PARKLAND – Even with two weeks of hindsight, the Pacific Lutheran swim team's historic season and dominant performance at the Northwest Conference championship meet continues to inspire awe at the achievement and excitement for the future.
"Of all the cheering and yelling that was going on behind the coaches all weekend, one of the most common comments we heard was 'Holy Cow!" because of how well the team was doing and how so many of us were blowing away our expectations, over and over again," PLU head coach Matt Sellman recalled from the championship meet.
To be fair, even the greatest optimist couldn't have expected PLU to perform as well as the Lutes did all season, particularly at the conference meet. The Lutes wrapped the year with 21 new school records, tying for the most ever set in one season. They claimed eight event championships at the conference meet, including a sweep of all five women's relays. One season after the Lutes won their first women's NWC championship since 1996 with a two-point win that came down to the meet's final event, PLU left no questions this year.
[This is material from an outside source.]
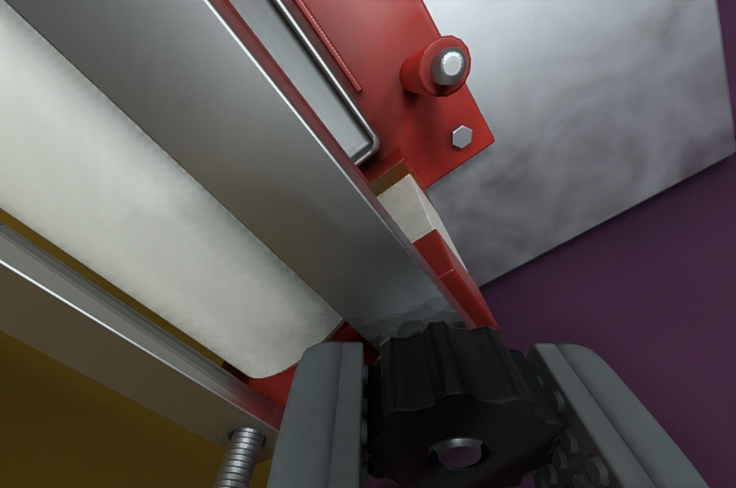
"Even though we won the conference championship last year, we entered this season feeling like we left some things undone last year and wanting to prove we weren't a fluke, that we were a force to be reckoned with and will continue to be," Sellman said. "We wanted to 'Leave No Doubt,' and we did just that all season, and especially at the championships."
The PLU women scored 779 points at the championship meet – the most by an NWC team since 2011 – to finish 255 points ahead of second-place Whitman. That capped a season that saw the Lute women defeat Whitworth during the dual season for the first time in 19 years as PLU posted an undefeated women's dual record. The Whitworth meet was the closest, but PLU outscored the Pirates 31-5 in the final two events to turn a close race into an emphatic 118-87 home win back in January. Meanwhile the men's team only lost two duals all season and finished third at the conference meet.
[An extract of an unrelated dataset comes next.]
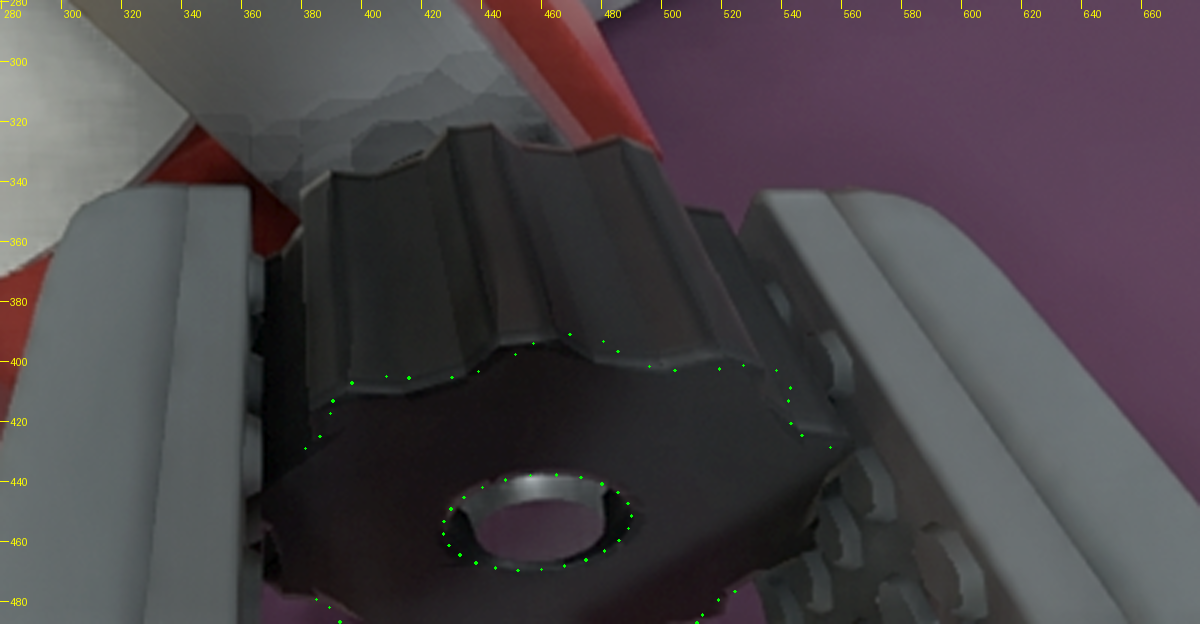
"The entire season really built to the championship weekend," Sellman said. "As a team, we were on-point all year: we were focused and outswam our expectations in almost every meet. The women went undefeated and made what could have been close meets into big wins, and the men built all year to peak at the right time."
And peak at the right time, the Lutes did. PLU had 34 of 35 eligible swimmers score at the NWC meet, with 89 percent of preliminary round swims qualifying Lutes for finals competition. The three-day conference meet saw 88 program top-10 times, while PLU totaled 101 top-10 times during the season, and 86 percent of PLU swims during the championship meet counted as personal-bests for the athletes. While the teams are scored separately, the combined men's and women's NWC point total of 1,300.5 was the highest of the meet, earning PLU the unofficial honor of top program in the conference.
"The energy that we had on deck and as we cheered was incredible and really fueled much of what we were doing in the water," Sellman said. "The culture and attitude we have cultivated within the team is so powerful. We expect to be successful; we understand what it takes to earn that success; and we love seeing each other achieve that success. When you have 45 people working together towards common team and individual goals, with confidence and a little swagger, good things happen."
Lute swimmers claimed a conference-high 90 All-NWC honors, with 37 first-team and 53 second-team honors between the men's and women's squads. Shanell Sullenberger, Michelle Hogan and Melissa Dean each compiled seven all-conference performances to lead the women's team, while Joseph Bowley and Brian Ruggles each tallied six all-NWC swims to lead the men. Out of 10 relays, nine earned all-conference honors – including the five first-team honors for the women – an accomplishment that Sellman believes speaks highly to the priorities of his team.
"The fact that we did so well in our relays says a lot about the mindset of this team: that 'TEAM' matters, and when we are swimming for our team, then not much can hold us back," Sellman said.
Completing his fifth year leading the swimming program at his alma mater, Sellman became the first coach in conference history to be named NWC Women's Swimming Coach of the Year in three consecutive seasons. The Lute women have climbed from a sixth-place conference finish in Sellman's first season to the team's first back-to-back conference titles since the 1992 team closed out an astounding run of 11 straight titles. The PLU men have not placed lower than fourth in the conference in Sellman's five seasons, with a trio of top-three finishes.
And the Lutes are just as successful in the classroom. Both PLU squads received College Swimming Coaches Association of America (CSCAA) Team Scholar All-America recognition for fall 2014, marking the fourth straight year receiving the honor for the Lute women and the second straight year for the men.
"We've been on such a wave of momentum these past few years," Sellman said. "We have worked so hard to develop a culture and mindset within the program that creates holistic and long-term success, and we are now excelling in every area: as athletes, as students and, most importantly, as excellent teammates and leaders. I am so proud and impressed with what we are as a team and a program."
While PLU's 2014-15 season was historic in every sense of the word, it was also simply the next step in a three-year run of improvement that has seen the Lutes raise the bar every season while setting nearly 60 school records during that stretch. And there's no reason to expect that progression to stop anytime soon.
"I really think we are just breaking the surface and will continue to get better and be a strong and proud team for a long time," Sellman said.